Kulihat Din mengalihkan pandangannya ke arah anak kecil berumur
sekitar 2 tahun lebih muda darinya, yang terlihat lucu dengan jilbab biru
kecilnya. Kutatap wajahnya yang menggambarkan inginnya.
Din, akankah
harapmu jadi nyata ? Sanggupkah kau pertahankan inginmu dalam kerasnya duniamu ?
Din seolah tak peduli dengan seikat tanya yang tumbuh di hatiku. Ia
kembali berceloteh. Melukis mimpinya di langit senja. Dan merangkai bunga-bunga
cita dan harapannya. Ingin sekali kukatakan kepadanya.
Din, Allah Maha
Melihat, Allah Maha Mendengar, Allah Maha Mengabulkan Doa dan akan mengabulkan
doa hamba yang memohon kepada Nya. Allah Maha Menepati Janji dan janji Allah
adalah kepastian. Allah tidak akan melupakan dan tidak akan menelantarkan hamba
Nya.
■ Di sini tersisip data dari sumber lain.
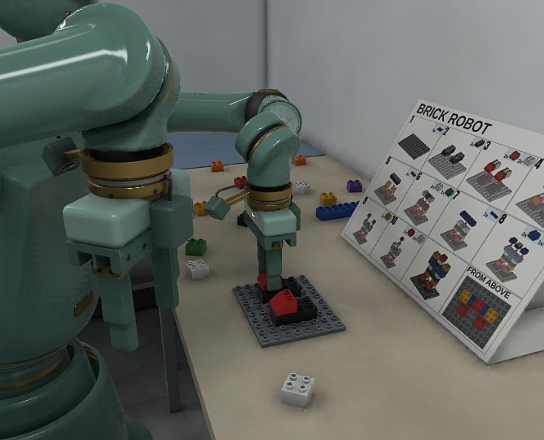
Allah adalah sebaik-baik Penolong dan sebaik-baik Pelindung.
Allah,
kiranya Engkau berkenan, untuk mengabulkan pinta mereka, dan melindungi mereka,
hamba Mu yang terpinggirkan dan mungkin telah terlupakan oleh sesamanya.
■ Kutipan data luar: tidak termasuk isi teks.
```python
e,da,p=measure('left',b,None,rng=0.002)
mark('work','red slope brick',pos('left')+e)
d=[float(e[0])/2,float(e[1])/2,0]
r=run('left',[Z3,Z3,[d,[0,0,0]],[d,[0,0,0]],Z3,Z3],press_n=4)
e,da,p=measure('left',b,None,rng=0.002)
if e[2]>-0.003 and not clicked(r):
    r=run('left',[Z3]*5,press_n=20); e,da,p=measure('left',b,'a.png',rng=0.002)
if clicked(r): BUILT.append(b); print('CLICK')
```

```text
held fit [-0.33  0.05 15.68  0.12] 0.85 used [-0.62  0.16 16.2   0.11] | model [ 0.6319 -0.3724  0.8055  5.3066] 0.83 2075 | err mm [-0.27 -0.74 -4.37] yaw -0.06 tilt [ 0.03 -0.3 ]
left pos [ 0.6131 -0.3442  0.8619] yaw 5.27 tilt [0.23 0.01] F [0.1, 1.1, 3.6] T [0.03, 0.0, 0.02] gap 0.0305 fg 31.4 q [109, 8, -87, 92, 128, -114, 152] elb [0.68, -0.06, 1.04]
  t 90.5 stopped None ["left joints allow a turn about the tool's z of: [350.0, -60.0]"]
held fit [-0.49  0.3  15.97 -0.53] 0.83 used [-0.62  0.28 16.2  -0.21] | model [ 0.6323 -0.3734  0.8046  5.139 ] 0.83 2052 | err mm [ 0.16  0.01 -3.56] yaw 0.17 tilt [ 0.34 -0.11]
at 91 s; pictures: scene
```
Din kecil dengan sejuta mimpi. Sekecil itu telah merasakan kerasnya
dunia. Namun ia masih ceria dalam keluguannya. Din tak beda dengan anak-anak
lain sebayanya. Ia juga punya cita yang ingin dicapai, dan harapan yang ingin
diwujudkan.
Din tidak seorang diri. Masih banyak Din-Din lain yang
terlupakan dan mungkin tidak lagi dipedulikan. Mereka ada, nyata, namun seolah
berada di lain dunia, karena terhijabi oleh sekat-sekat keduniawian.
Din, gadis kecil yang bermain dengan lembayung senja hari
Tatapnya
tlah membuka mata akan realitas yang ada.
Senyumnya mengajarkan untuk selalu
mensyukuri nikmatNya.
Keceriaanya menyadarkan betapa banyak karunia yang
telah dilimpahkan Allah. Harapnya menunjukkan kasih sayang Allah yang begitu
besar yang diberikan-Nya kepada seluruh hambaNya tanpa membeda-bedakan.
Malam ini, aku teringat kembali sosok Din, yang melambaikan topi sambil
tersenyum. Ia memanggilku kembali saat aku baru beberapa langkah meninggalkan
tempat itu. Setengah berteriak ia berkata " Mbaaaak, topine keri !!!!!"